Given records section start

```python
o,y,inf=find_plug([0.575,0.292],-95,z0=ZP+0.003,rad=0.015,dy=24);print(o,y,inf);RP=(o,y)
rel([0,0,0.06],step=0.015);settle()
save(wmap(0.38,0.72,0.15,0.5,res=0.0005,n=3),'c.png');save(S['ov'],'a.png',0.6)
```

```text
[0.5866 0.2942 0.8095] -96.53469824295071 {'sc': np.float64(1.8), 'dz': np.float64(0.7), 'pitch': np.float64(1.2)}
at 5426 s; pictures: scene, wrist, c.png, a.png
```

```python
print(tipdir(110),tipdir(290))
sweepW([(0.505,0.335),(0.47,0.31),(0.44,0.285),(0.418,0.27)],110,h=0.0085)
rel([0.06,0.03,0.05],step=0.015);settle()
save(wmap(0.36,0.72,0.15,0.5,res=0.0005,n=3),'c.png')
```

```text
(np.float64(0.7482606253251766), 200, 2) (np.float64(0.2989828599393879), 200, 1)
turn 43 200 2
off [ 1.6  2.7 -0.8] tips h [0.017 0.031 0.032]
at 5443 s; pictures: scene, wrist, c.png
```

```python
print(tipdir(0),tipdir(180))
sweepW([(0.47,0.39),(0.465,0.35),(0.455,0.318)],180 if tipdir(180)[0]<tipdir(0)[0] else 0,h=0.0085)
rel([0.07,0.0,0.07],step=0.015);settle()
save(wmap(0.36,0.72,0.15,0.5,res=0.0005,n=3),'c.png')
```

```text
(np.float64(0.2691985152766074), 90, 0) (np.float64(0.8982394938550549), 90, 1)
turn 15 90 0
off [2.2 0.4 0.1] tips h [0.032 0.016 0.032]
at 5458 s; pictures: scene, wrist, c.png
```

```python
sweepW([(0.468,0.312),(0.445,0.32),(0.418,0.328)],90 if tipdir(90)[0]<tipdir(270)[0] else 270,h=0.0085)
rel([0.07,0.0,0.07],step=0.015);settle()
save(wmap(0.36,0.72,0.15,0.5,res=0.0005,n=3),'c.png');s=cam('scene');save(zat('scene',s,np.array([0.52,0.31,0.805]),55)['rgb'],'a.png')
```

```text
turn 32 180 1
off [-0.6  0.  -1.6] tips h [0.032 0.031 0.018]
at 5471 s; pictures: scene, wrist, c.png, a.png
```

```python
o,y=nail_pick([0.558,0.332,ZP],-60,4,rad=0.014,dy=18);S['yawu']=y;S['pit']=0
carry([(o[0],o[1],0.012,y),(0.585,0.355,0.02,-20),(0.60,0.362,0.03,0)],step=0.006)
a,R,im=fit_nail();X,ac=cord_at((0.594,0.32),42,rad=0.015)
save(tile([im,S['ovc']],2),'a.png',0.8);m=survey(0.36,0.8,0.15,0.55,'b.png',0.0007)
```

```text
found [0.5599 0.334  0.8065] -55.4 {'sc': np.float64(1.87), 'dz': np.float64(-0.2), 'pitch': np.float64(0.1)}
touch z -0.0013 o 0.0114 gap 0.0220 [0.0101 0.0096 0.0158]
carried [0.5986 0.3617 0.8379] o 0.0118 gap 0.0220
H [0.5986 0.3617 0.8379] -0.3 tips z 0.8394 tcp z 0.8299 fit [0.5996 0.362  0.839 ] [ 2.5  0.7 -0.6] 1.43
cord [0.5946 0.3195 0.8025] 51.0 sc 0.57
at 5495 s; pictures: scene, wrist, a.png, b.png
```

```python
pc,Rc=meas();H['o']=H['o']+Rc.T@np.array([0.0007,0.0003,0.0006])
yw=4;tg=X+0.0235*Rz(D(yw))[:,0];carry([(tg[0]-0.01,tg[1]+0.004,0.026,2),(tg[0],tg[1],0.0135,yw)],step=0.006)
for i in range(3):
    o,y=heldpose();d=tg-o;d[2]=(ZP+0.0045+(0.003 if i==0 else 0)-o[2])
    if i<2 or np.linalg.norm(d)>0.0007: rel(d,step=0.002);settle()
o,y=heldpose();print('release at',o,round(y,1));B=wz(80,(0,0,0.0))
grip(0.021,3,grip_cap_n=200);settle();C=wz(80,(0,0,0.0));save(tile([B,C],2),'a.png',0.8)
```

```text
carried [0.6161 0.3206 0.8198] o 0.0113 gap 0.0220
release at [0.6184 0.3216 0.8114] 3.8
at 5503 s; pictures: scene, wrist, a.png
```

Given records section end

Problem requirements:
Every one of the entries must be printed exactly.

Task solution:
```python
o,y,inf=find_plug([0.575,0.292],-95,z0=ZP+0.003,rad=0.015,dy=24);print(o,y,inf);RP=(o,y)
rel([0,0,0.06],step=0.015);settle()
save(wmap(0.38,0.72,0.15,0.5,res=0.0005,n=3),'c.png');save(S['ov'],'a.png',0.6)
```

```text
[0.5866 0.2942 0.8095] -96.53469824295071 {'sc': np.float64(1.8), 'dz': np.float64(0.7), 'pitch': np.float64(1.2)}
at 5426 s; pictures: scene, wrist, c.png, a.png
```

```python
print(tipdir(110),tipdir(290))
sweepW([(0.505,0.335),(0.47,0.31),(0.44,0.285),(0.418,0.27)],110,h=0.0085)
rel([0.06,0.03,0.05],step=0.015);settle()
save(wmap(0.36,0.72,0.15,0.5,res=0.0005,n=3),'c.png')
```

```text
(np.float64(0.7482606253251766), 200, 2) (np.float64(0.2989828599393879), 200, 1)
turn 43 200 2
off [ 1.6  2.7 -0.8] tips h [0.017 0.031 0.032]
at 5443 s; pictures: scene, wrist, c.png
```

```python
print(tipdir(0),tipdir(180))
sweepW([(0.47,0.39),(0.465,0.35),(0.455,0.318)],180 if tipdir(180)[0]<tipdir(0)[0] else 0,h=0.0085)
rel([0.07,0.0,0.07],step=0.015);settle()
save(wmap(0.36,0.72,0.15,0.5,res=0.0005,n=3),'c.png')
```

```text
(np.float64(0.2691985152766074), 90, 0) (np.float64(0.8982394938550549), 90, 1)
turn 15 90 0
off [2.2 0.4 0.1] tips h [0.032 0.016 0.032]
at 5458 s; pictures: scene, wrist, c.png
```

```python
sweepW([(0.468,0.312),(0.445,0.32),(0.418,0.328)],90 if tipdir(90)[0]<tipdir(270)[0] else 270,h=0.0085)
rel([0.07,0.0,0.07],step=0.015);settle()
save(wmap(0.36,0.72,0.15,0.5,res=0.0005,n=3),'c.png');s=cam('scene');save(zat('scene',s,np.array([0.52,0.31,0.805]),55)['rgb'],'a.png')
```

```text
turn 32 180 1
off [-0.6  0.  -1.6] tips h [0.032 0.031 0.018]
at 5471 s; pictures: scene, wrist, c.png, a.png
```

```python
o,y=nail_pick([0.558,0.332,ZP],-60,4,rad=0.014,dy=18);S['yawu']=y;S['pit']=0
carry([(o[0],o[1],0.012,y),(0.585,0.355,0.02,-20),(0.60,0.362,0.03,0)],step=0.006)
a,R,im=fit_nail();X,ac=cord_at((0.594,0.32),42,rad=0.015)
save(tile([im,S['ovc']],2),'a.png',0.8);m=survey(0.36,0.8,0.15,0.55,'b.png',0.0007)
```

```text
found [0.5599 0.334  0.8065] -55.4 {'sc': np.float64(1.87), 'dz': np.float64(-0.2), 'pitch': np.float64(0.1)}
touch z -0.0013 o 0.0114 gap 0.0220 [0.0101 0.0096 0.0158]
carried [0.5986 0.3617 0.8379] o 0.0118 gap 0.0220
H [0.5986 0.3617 0.8379] -0.3 tips z 0.8394 tcp z 0.8299 fit [0.5996 0.362  0.839 ] [ 2.5  0.7 -0.6] 1.43
cord [0.5946 0.3195 0.8025] 51.0 sc 0.57
at 5495 s; pictures: scene, wrist, a.png, b.png
```

```python
pc,Rc=meas();H['o']=H['o']+Rc.T@np.array([0.0007,0.0003,0.0006])
yw=4;tg=X+0.0235*Rz(D(yw))[:,0];carry([(tg[0]-0.01,tg[1]+0.004,0.026,2),(tg[0],tg[1],0.0135,yw)],step=0.006)
for i in range(3):
    o,y=heldpose();d=tg-o;d[2]=(ZP+0.0045+(0.003 if i==0 else 0)-o[2])
    if i<2 or np.linalg.norm(d)>0.0007: rel(d,step=0.002);settle()
o,y=heldpose();print('release at',o,round(y,1));B=wz(80,(0,0,0.0))
grip(0.021,3,grip_cap_n=200);settle();C=wz(80,(0,0,0.0));save(tile([B,C],2),'a.png',0.8)
```

```text
carried [0.6161 0.3206 0.8198] o 0.0113 gap 0.0220
release at [0.6184 0.3216 0.8114] 3.8
at 5503 s; pictures: scene, wrist, a.png
```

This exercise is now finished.